Dalam pernyataannya, Mashudi juga melontarkan peringatan keras kepada seluruh jajaran pemasyarakatan, baik petugas maupun warga binaan, agar tidak bermain-main dengan aturan.
“Kami ingatkan kembali kepada seluruh jajaran pemasyarakatan, jangan berani main-main dengan aturan. Baik warga binaan maupun petugas, apabila terbukti terlibat narkotika, HP, scamming, atau tindakan pelanggaran lainnya, tidak ada ampun. Sanksi berat ganjarannya,” tandasnya.
Pernyataan tersebut menjadi sinyal kuat bahwa Ditjenpas di bawah kepemimpinan Menteri Imigrasi dan Pemasyarakatan, Agus Andrianto, tengah melakukan pembersihan besar-besaran terhadap praktik ilegal di dalam lapas.

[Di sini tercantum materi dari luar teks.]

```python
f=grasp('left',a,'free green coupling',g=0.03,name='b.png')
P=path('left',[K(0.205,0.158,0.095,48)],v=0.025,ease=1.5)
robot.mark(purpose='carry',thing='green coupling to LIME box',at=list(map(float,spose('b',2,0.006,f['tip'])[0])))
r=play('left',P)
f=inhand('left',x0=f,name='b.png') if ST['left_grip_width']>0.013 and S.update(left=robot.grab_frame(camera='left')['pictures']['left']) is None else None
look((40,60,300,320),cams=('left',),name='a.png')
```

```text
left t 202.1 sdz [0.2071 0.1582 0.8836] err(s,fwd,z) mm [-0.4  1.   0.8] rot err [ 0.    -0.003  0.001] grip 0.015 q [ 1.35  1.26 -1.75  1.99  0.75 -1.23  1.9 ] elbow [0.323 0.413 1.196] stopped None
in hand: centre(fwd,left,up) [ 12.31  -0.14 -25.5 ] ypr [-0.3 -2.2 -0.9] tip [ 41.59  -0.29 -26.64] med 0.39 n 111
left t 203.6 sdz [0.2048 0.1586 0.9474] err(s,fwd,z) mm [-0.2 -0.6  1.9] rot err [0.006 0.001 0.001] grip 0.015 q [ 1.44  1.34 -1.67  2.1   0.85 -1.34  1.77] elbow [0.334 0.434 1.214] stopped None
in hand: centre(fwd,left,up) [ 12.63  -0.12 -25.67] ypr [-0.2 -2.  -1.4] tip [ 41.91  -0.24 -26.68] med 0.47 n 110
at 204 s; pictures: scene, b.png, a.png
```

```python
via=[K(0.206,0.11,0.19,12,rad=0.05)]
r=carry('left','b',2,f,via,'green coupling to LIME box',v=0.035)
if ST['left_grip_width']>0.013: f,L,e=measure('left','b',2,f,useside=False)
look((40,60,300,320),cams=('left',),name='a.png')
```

Data Ditjenpas mencatat, sebanyak 2.648 warga binaan kategori high risk telah dipindahkan ke Nusakambangan selama masa kepemimpinan Agus Andrianto. Program tersebut menjadi bagian dari penataan sistem pemasyarakatan nasional sekaligus upaya memutus mata rantai kejahatan yang masih dikendalikan dari balik jeruji.
Kini, Nusakambangan tidak lagi hanya dipandang sebagai simbol penjara berpengamanan maksimum, tetapi juga menjadi “ruang pembinaan keras” bagi narapidana berisiko tinggi agar berubah, disiplin, dan patuh terhadap hukum negara.